Elliptic functions, Floquet transform and Bergman spaces on doubly periodic domains

TL;DR

This paper investigates Bergman spaces and Toeplitz operators on doubly periodic domains, establishing a Floquet transform framework and spectral formulas that connect properties on unbounded domains to bounded periodic cells.

Contribution

It introduces a Floquet transform approach for Bergman spaces on doubly periodic domains and derives a spectral band formula for Toeplitz operators with doubly periodic symbols.

Findings

Established mapping properties of the Floquet transform on Bergman spaces.

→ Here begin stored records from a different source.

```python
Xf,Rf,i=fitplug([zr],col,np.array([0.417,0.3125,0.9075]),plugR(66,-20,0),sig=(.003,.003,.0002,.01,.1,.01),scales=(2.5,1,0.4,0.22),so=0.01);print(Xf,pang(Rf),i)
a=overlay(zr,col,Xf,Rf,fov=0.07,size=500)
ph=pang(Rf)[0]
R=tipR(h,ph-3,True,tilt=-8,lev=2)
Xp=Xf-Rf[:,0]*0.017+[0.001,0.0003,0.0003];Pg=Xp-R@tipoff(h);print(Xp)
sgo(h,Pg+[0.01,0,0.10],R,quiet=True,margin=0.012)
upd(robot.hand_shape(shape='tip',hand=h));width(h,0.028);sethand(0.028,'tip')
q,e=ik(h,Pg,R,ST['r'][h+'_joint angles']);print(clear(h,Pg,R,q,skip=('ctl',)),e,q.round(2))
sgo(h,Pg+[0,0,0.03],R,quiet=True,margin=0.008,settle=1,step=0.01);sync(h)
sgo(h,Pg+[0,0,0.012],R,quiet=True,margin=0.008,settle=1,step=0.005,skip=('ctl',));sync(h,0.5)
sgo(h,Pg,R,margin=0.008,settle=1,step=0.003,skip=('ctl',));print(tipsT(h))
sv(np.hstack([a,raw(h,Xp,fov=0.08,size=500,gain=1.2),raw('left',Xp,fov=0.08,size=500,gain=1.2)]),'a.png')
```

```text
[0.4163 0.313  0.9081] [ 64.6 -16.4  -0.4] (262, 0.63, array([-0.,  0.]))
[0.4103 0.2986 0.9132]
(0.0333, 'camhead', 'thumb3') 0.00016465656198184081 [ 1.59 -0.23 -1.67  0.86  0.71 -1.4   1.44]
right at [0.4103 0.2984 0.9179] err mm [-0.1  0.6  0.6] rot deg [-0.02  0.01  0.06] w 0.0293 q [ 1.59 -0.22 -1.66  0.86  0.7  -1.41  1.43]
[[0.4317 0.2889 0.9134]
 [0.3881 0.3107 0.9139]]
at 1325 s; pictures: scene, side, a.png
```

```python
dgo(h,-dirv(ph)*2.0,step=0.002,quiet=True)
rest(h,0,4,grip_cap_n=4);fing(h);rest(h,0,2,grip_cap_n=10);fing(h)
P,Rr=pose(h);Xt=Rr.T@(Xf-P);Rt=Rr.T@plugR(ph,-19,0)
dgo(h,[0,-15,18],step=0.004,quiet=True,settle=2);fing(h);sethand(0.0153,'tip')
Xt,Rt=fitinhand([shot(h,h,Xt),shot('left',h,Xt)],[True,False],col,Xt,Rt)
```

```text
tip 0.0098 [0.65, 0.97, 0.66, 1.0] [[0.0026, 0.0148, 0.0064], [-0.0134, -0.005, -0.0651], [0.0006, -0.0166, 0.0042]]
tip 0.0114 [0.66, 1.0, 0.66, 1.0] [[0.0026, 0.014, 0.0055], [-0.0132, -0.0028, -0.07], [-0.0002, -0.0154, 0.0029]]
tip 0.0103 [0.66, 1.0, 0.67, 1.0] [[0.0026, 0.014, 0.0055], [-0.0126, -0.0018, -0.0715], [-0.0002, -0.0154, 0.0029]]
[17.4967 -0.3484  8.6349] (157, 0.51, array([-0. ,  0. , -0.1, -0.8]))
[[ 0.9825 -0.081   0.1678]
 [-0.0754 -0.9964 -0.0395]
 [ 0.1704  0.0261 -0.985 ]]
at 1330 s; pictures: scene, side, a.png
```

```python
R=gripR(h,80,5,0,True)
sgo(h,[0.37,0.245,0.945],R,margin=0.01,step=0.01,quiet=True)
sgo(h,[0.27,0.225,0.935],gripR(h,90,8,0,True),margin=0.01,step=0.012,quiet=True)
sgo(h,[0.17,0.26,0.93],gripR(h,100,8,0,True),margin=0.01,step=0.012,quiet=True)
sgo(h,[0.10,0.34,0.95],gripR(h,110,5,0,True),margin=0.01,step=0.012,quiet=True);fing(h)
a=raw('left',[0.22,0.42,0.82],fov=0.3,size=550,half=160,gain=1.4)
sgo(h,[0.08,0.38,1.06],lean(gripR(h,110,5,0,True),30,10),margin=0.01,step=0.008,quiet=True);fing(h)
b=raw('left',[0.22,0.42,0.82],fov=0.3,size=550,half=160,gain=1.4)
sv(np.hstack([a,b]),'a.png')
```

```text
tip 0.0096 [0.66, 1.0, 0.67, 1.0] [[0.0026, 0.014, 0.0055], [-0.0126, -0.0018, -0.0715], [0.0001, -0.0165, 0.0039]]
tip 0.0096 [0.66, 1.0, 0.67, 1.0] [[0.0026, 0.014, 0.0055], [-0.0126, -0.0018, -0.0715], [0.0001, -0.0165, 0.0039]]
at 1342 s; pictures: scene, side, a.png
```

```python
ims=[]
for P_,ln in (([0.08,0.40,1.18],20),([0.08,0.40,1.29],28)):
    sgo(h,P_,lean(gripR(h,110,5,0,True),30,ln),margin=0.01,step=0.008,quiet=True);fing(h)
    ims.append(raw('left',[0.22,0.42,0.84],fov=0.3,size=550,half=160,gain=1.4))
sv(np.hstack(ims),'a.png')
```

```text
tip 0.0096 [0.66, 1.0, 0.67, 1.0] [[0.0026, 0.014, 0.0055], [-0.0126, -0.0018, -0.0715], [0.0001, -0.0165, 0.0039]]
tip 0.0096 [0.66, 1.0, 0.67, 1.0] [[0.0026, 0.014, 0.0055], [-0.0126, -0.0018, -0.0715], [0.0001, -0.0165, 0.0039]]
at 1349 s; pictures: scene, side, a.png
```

Derived a formula linking Bergman kernels on unbounded domains to those on bounded cells.

Proved a spectral band formula for Toeplitz operators with doubly periodic symbols.

Abstract

We study Bergman spaces A^2(D), their kernels and Toeplitz operators on unbounded, doubly periodic domains D in the complex plane. We establish the mapping properties of the Floquet transform operator defined in A^2(D) and derive a general formula connecting the Bergman kernel and projection of the domain D to a kernel and projection on the bounded periodic cell B. As an application, we prove, for Toeplitz operators T_a with doubly periodic symbols, a spectral band formula, which describes the spectrum and essential spectrum of T_a in terms of the spectra of a family of Toeplitz-type operators on the cell B. Technical challenges arise from the fact that double quasiperiodic boundary conditions have to be taken into account in the definitions of the spaces and operators on the periodic cell B. This requires novel operator theoretic tools, which are based on modifications of certain elliptic functions, e.g. the Weierstrass p-function.